Кундера повернулся, предусмотрительно встав спиной к забору. Из-за припаркованного на улице автомобиля появилась женщина. «Темный „фоккер“ с выпуклыми крыльями», – промелькнуло у него в голове. Дама была красивая, но тоже ненормально высокая. Чтобы взглянуть в бирюзовые глаза под жокейской шляпкой и увидеть окружавшие худощавое лицо светлые кудри, ему пришлось задрать голову. Одежда ее также выглядела абсурдно – песочного цвета костюм для верховой езды с бриджами, высокие сапоги, а в руке она даже держала хлыст. «Переодетые, – мелькнула мысль у Кундеры. – Возвращаются с какого-то бала».

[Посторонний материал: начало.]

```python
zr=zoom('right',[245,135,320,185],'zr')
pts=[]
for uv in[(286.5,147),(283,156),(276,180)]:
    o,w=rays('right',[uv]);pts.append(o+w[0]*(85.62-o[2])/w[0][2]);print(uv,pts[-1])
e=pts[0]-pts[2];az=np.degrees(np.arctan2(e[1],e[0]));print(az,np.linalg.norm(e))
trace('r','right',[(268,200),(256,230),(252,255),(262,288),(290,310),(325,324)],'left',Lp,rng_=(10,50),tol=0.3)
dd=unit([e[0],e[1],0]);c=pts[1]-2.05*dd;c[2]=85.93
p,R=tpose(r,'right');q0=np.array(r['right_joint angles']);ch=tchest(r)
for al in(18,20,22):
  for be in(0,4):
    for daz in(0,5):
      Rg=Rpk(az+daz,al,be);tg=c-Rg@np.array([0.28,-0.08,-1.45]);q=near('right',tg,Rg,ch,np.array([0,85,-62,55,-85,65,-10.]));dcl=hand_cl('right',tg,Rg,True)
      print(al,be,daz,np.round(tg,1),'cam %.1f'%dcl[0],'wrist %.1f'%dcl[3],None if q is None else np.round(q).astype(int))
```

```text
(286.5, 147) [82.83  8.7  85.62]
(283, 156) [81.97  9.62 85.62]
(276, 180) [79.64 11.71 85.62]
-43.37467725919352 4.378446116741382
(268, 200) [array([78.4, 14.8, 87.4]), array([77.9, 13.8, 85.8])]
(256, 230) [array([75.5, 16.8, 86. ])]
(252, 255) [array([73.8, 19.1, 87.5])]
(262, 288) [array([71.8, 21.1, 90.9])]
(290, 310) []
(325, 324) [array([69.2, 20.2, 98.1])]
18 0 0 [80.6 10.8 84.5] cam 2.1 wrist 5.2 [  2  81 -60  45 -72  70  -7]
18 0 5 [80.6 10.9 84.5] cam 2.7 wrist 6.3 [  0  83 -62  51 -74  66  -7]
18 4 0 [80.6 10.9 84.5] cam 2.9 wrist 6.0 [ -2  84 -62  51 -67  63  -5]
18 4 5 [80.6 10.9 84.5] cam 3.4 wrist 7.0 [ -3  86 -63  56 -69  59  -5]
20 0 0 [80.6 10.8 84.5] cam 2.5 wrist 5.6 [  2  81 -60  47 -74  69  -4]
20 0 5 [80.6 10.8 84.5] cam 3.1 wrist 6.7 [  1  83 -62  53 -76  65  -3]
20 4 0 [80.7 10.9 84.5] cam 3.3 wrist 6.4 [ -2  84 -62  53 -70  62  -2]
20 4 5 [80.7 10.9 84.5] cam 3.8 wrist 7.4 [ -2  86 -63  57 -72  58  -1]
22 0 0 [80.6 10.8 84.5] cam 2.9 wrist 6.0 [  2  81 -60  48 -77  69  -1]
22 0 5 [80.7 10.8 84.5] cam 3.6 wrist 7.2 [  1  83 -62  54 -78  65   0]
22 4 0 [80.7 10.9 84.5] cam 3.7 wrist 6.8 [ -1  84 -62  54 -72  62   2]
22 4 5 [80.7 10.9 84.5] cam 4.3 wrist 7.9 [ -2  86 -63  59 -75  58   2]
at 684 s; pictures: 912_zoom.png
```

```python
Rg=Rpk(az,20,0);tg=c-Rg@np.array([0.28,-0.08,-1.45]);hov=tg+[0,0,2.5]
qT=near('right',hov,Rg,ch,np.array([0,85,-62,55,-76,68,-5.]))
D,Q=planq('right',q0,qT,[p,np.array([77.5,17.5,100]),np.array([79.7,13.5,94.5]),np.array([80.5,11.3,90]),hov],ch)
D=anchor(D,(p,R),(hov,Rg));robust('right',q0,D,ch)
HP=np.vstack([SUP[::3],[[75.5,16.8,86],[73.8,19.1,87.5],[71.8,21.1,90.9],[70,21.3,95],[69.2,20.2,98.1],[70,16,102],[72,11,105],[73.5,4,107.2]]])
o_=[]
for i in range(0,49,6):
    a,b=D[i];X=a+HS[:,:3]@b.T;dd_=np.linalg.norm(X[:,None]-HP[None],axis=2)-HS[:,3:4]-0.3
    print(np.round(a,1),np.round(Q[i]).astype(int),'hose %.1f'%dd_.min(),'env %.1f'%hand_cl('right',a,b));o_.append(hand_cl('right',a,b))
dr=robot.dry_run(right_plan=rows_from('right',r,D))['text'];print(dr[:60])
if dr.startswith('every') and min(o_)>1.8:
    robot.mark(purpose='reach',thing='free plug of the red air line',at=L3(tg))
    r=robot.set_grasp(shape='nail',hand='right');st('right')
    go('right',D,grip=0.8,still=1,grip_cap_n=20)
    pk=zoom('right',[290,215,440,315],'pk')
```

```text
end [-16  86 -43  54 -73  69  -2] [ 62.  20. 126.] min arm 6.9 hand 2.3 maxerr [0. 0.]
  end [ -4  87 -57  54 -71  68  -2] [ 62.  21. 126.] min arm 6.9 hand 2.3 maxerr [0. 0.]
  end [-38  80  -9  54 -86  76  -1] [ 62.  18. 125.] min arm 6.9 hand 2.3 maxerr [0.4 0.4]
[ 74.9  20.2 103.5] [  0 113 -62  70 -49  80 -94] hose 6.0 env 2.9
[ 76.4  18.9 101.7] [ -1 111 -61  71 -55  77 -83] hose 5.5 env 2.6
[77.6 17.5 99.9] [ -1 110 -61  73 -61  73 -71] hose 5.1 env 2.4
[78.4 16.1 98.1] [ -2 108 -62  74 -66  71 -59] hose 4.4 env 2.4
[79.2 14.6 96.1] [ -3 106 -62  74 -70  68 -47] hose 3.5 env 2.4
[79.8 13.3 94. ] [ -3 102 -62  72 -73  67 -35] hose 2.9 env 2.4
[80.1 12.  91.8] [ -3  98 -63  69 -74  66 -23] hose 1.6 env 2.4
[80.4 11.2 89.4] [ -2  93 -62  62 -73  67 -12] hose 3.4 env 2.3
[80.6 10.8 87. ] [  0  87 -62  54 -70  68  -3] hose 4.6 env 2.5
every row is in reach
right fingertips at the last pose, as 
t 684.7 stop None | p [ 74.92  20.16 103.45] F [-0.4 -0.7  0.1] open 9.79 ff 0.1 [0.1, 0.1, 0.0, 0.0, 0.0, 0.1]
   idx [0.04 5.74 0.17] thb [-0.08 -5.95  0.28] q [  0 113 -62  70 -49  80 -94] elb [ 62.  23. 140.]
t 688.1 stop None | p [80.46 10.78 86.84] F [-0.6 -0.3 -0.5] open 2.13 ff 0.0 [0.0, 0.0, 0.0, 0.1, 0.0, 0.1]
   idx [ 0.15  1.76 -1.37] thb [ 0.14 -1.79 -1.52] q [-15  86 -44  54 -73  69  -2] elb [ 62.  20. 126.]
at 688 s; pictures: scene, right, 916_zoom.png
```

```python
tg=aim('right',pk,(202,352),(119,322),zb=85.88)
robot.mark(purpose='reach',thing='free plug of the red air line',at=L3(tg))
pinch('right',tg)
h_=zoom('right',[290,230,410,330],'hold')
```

– Пан городовой, а я тут ключ потеряла, – сказала она, капризно надув губы. Обойдя полицейского, повисла на шее у ксендза. – Все получилось, дорогой?
Это уже выглядело слишком по-идиотски. Кундера отпустил дубинку – та повисла на ременной петле – и потянулся к кожаной кобуре, лихорадочно размышляя, заряжен ли револьвер. Амазонка, повернувшись к нему спиной, целовала ксендза в губы, задрав одну ногу. Внезапно поставив ее на землю, она молниеносно развернулась, будто танцовщица, и махнула рукой.
Кундера почувствовал, как что-то обожгло ему шею, и вскрикнул – хотел вскрикнуть, но услышал лишь шипение, с которым смешанный с распыленной кровью воздух вырвался из щели в его шее. Револьвер со стуком упал на тротуар, а постовой отчаянно схватился за перерезанное горло, пытаясь зажать края раны и ошеломленно уставившись на окровавленное бритвенное лезвие в узких пальцах амазонки. Ноги под Кундерой подогнулись, и он сполз по забору.
– Ну и зачем это? – свирепо рявкнул ксендз. – Оглушить не хватило? Обязательно нужно было тут все забрызгать, Заноза? Забирай его теперь. Быстро!
– Что там происходит?! – крикнул мужчина в тужурке, стоя в квадрате света открытой двери.